Заимствуя образ из элементарной физики, мы можем сказать, что две силы владеют нами: центростремительная и центробежная. С одной стороны, все мы задаемся целью устроиться в видимом мире. Только то хорошо, только то и ценно, что способствует нашему устройству. Все наши душевные способности мы напрягаем к достижению этой цели. Мы делаем больше: не давая себе отчета, инстинктивно почти, в нас происходит „естественный”, сказал бы ученый человек, подбор свойств и особенностей душевных. Те свойства, которые способствуют центростремительному направлению, мы культивируем в себе и
беспощадно, насколько это в наших силах, истребляем свойства противоположные, мешающие так или иначе осуществлению этой задачи.
То, что относится к свойствам, относится и к нашим идеям и верованиям. Этим, может быть, объясняется то поразительное явление, что, несмотря на очевидность, огромное большинство людей даже не подозревает, что их ждет смерть и живут так, как будто им суждено вечно существовать на земле, так что наступление смертного часа для всех, даже для стариков, всегда является в какой-то мере неожиданным, как и страшным. Вся их жизнь была направлена на созидание, и вдруг такое нелепое, бессмысленное разрушение, так своевольно, капризно, вне связи со всем предыдущим, наступающее.
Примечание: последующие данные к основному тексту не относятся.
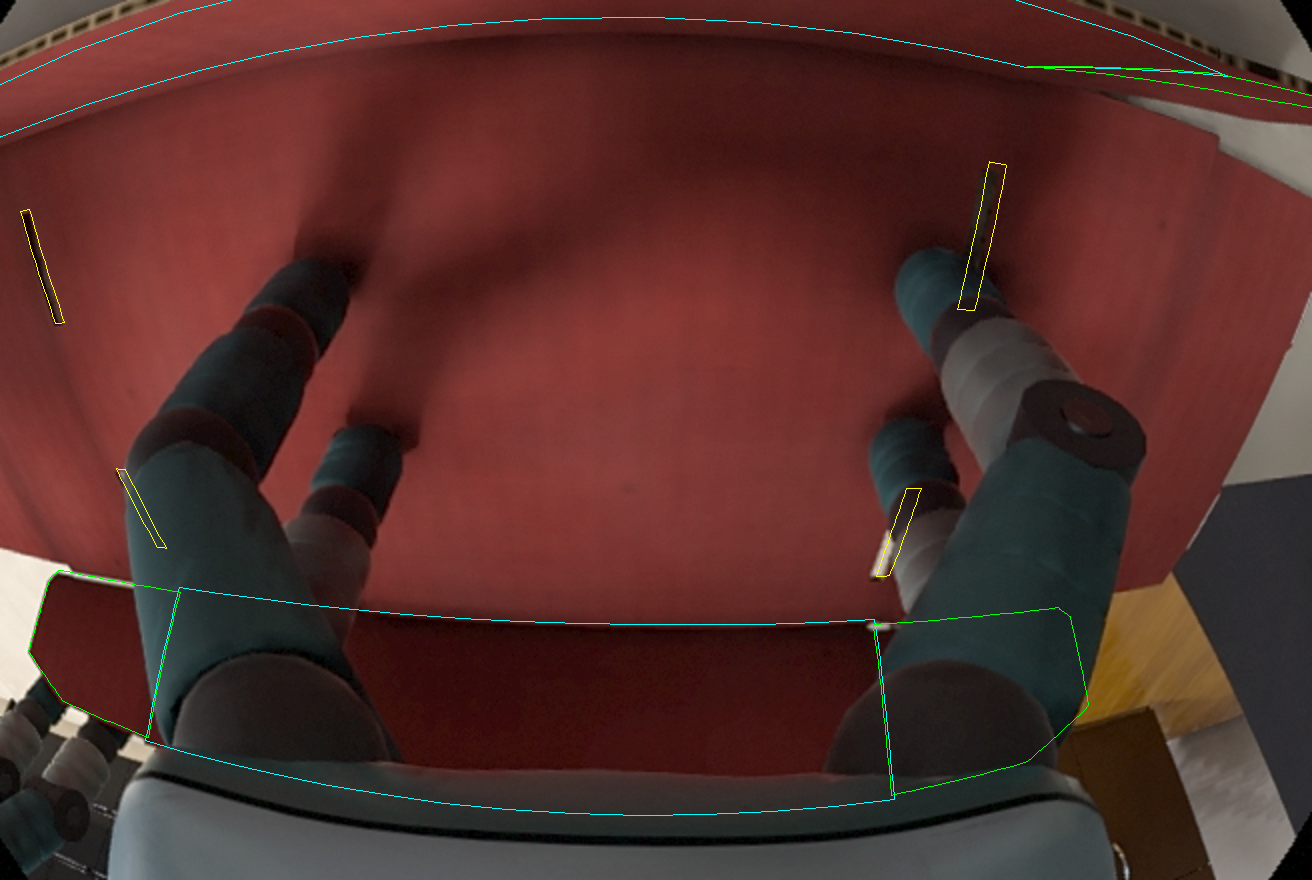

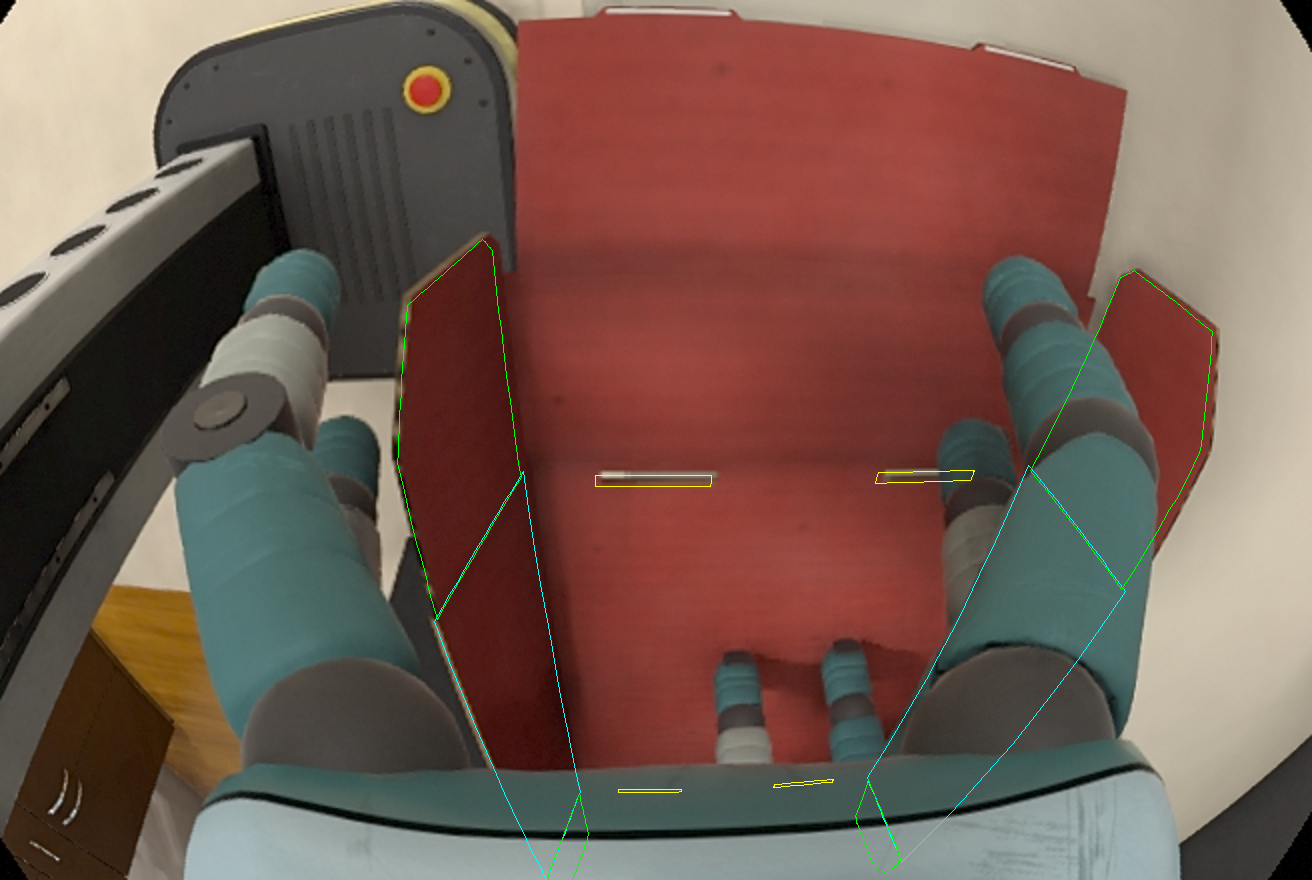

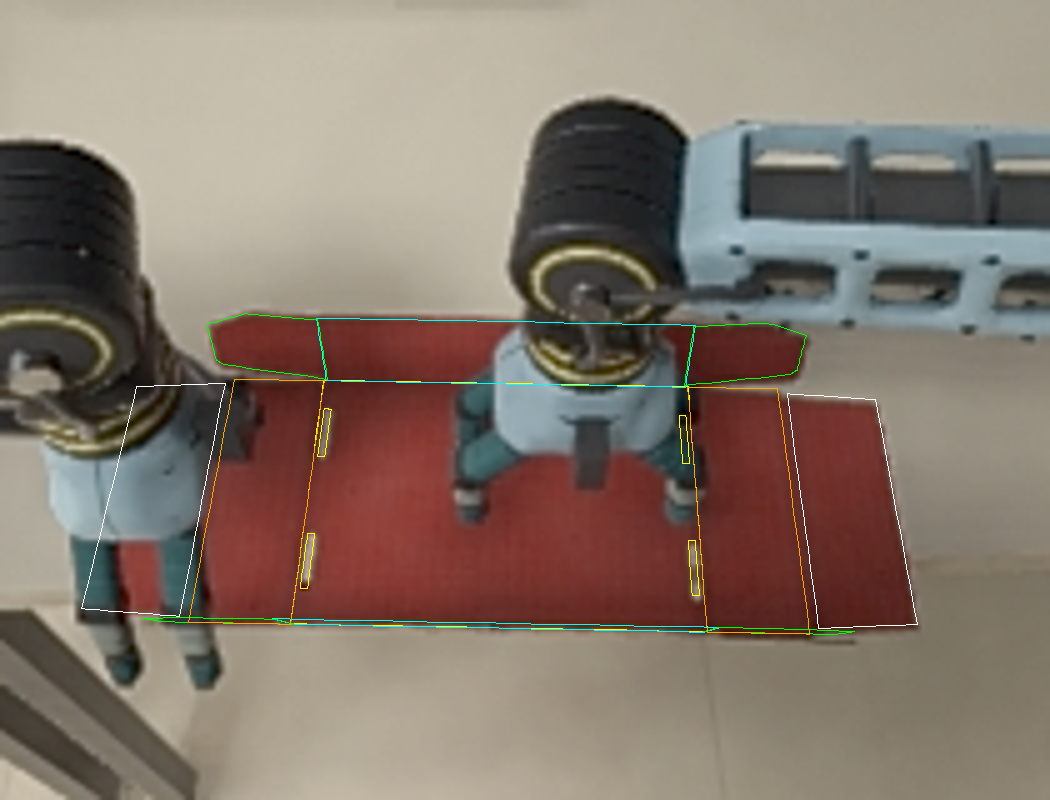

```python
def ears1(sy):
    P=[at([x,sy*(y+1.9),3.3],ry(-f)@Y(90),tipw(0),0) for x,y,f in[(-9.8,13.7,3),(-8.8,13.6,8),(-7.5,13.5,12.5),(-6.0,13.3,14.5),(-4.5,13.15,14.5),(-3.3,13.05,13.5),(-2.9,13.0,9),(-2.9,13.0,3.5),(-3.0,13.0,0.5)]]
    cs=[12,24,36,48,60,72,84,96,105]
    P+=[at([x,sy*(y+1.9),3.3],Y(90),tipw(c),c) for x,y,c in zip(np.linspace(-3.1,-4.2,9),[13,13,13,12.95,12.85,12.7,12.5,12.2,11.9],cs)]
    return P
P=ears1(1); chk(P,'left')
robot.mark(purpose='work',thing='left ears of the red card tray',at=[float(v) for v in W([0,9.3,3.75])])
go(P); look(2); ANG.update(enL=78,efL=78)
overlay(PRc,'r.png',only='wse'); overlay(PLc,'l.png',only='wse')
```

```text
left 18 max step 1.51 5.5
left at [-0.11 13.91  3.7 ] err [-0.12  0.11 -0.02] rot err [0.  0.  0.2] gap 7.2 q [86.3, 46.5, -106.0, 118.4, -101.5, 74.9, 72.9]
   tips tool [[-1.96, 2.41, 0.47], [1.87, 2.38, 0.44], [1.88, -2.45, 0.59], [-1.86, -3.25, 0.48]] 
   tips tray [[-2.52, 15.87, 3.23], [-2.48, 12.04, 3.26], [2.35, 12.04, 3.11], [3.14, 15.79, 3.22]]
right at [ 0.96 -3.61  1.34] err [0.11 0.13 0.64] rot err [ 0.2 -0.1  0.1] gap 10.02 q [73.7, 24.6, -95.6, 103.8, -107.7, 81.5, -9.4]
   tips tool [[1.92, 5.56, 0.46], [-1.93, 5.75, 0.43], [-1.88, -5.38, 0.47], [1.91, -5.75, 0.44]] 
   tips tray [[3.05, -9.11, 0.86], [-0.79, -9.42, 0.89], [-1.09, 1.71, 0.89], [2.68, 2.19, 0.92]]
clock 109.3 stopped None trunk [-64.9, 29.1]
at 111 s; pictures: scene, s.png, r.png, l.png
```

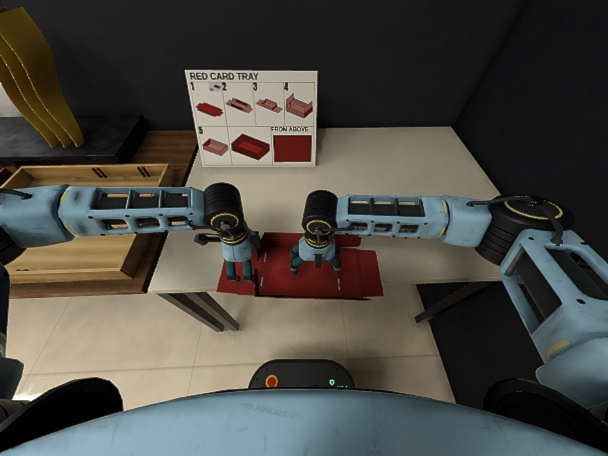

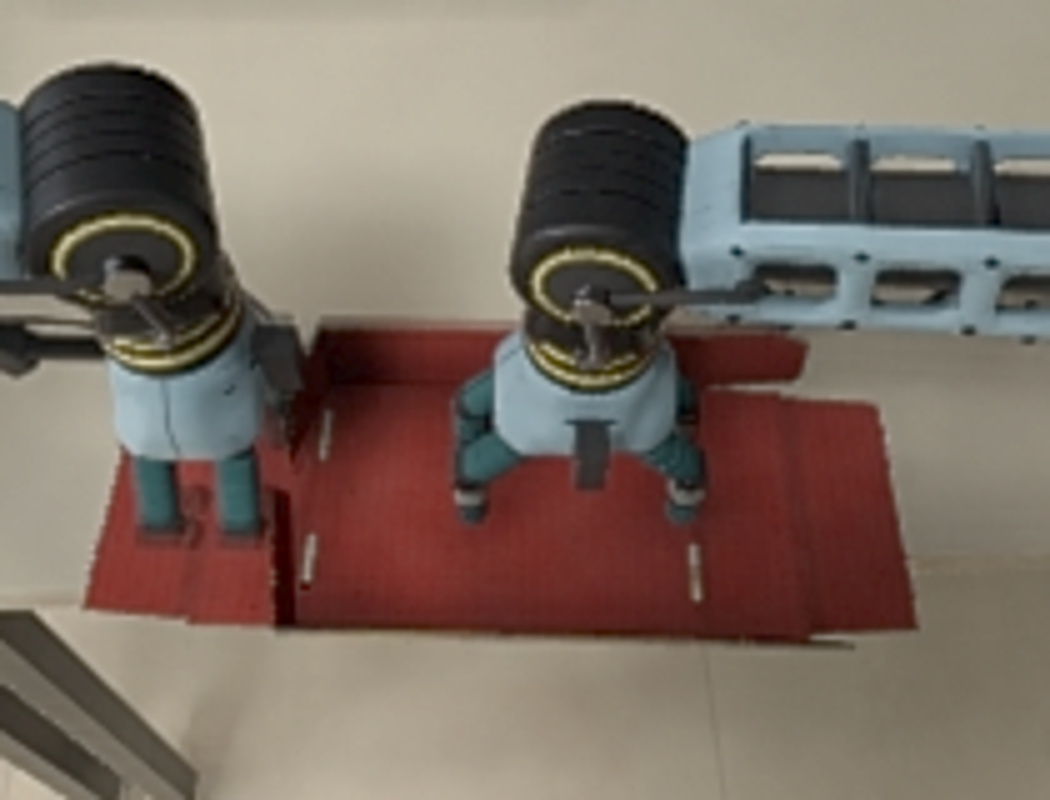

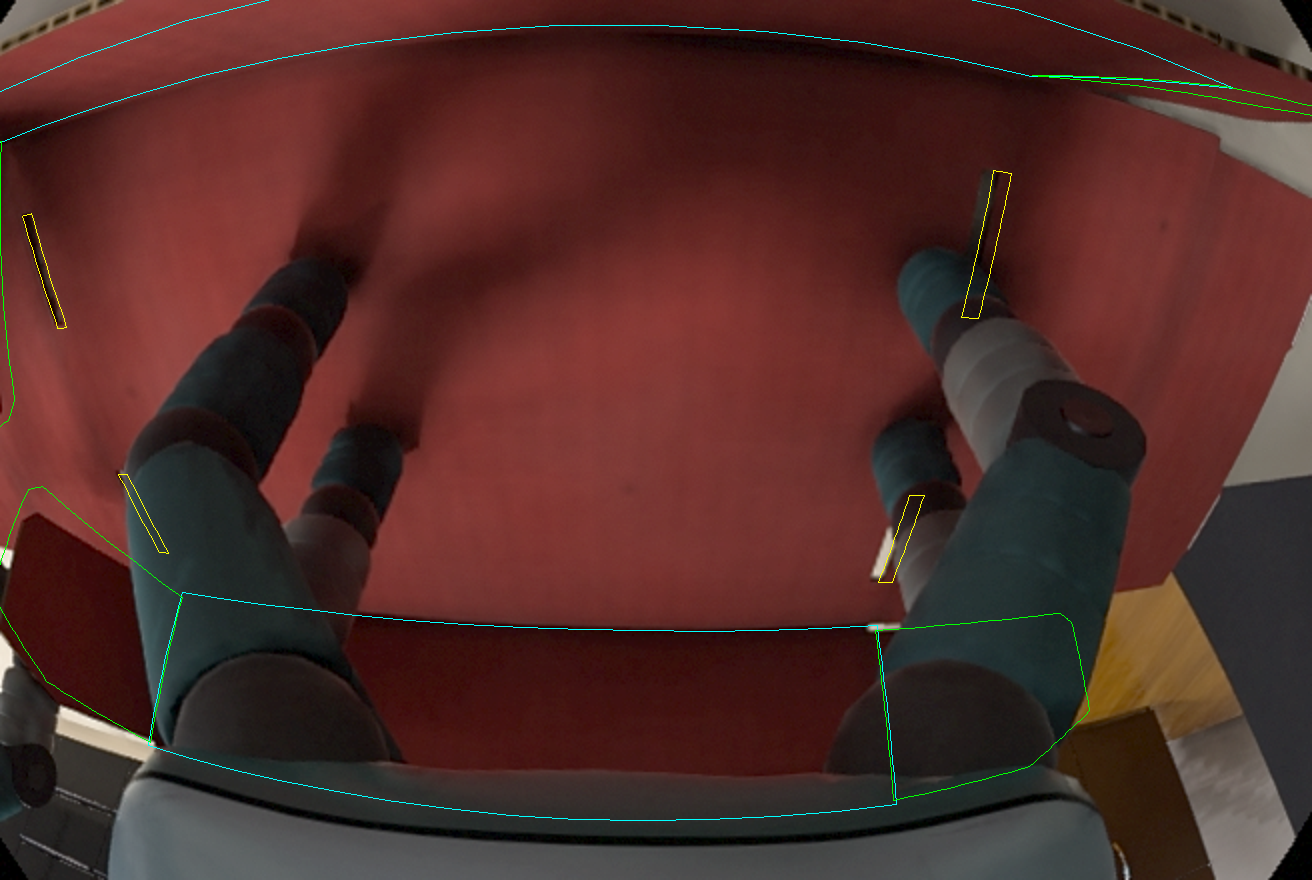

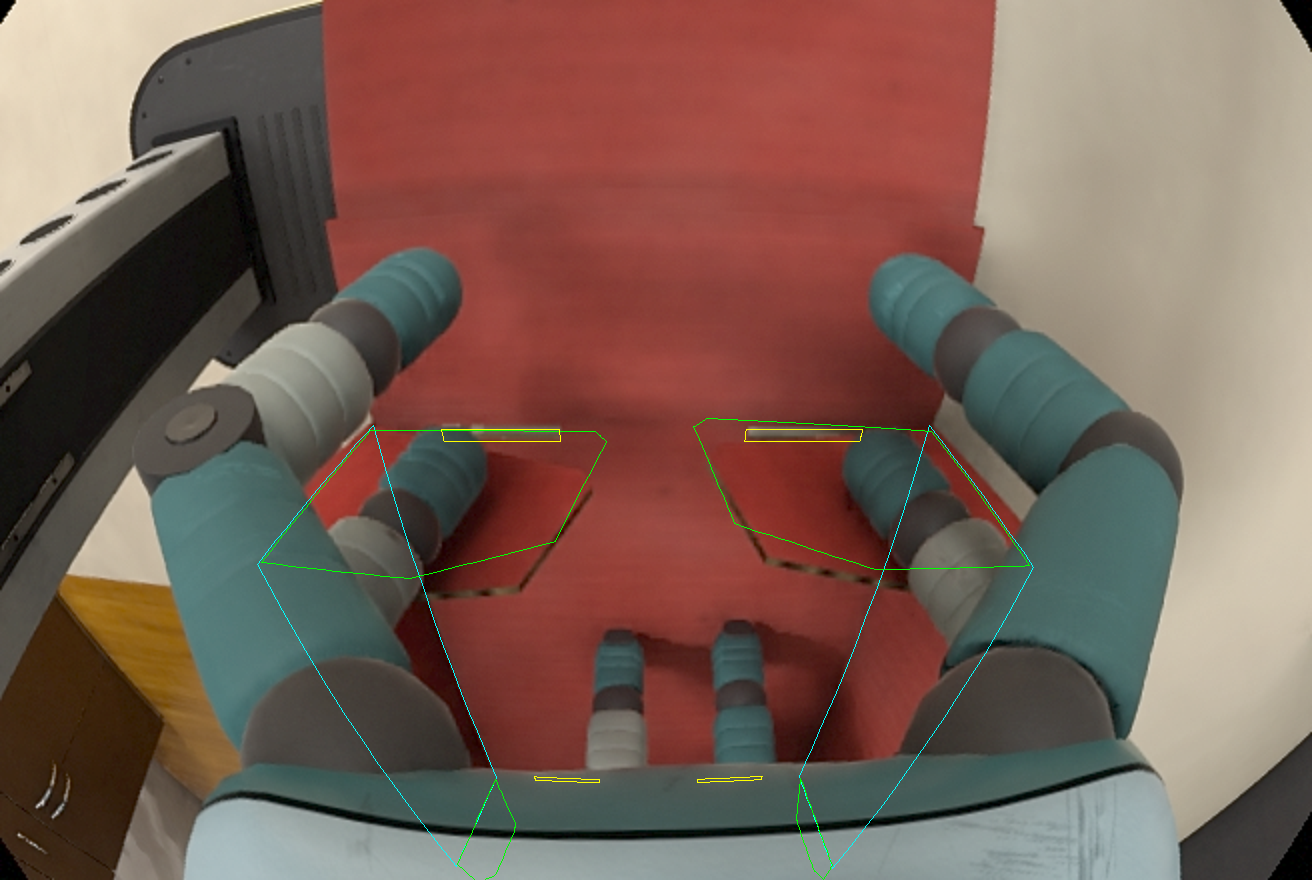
Помните, у Толстого в „Смерти Ивана Ильича”? Он еще в гимназии проходил силлогизм: все люди смертны, Сократ — человек, стало быть Сократ смертен, Но то был Сократ, которому, очевидно, и полагалось подходить под силлогизм, Ивану Ильичу полагалось и полагается другое. Ему полагается идти по служебной лестнице, а не умирать. И то, что говорил Иван Ильич, сказали бы многие, почти все люди — только не у всех есть такое уменье рассказать себя, каким Толстой снабдил Ивана Ильича.
Но, с другой стороны, есть еще одна сила — центробежная. В противоположность первой, ее почти никто не чувствует и не знает, и все ее трепещут и боятся. Но она делает свое страшное дело со спокойствием и безразличием, которые люди называют неумолимостью. Подобно тому, как организм наш в начале жизни растет, крепнет и развивается, а затем постепенно начинает идти на убыль, ссыхается, разлагается, так и в душе бессознательно и против ее воли начинается странная и бессмысленная на вид работа упадка, разрушения и гниения. Сам человек постепенно подкапывается под то, над сооружением чего он так долго и неустанно трудился. Ему самому, если только он замечает, каким безобразным делом он занят, становится жутко, как бывает жутко пред приближением безумия. Он знает, что делает не то, что нужно, но то, что нужно, уже не имеет прежней власти над ним. И подобно тому, как птицы или белки, загипнотизированные змеей, с отчаянным криком, но ничем извне, по-видимому, не побуждаемые, бросаются в пасть чудовищу, так и человек идет навстречу смерти, отрываемый от родного и привычного места загадочной и таинственной волей.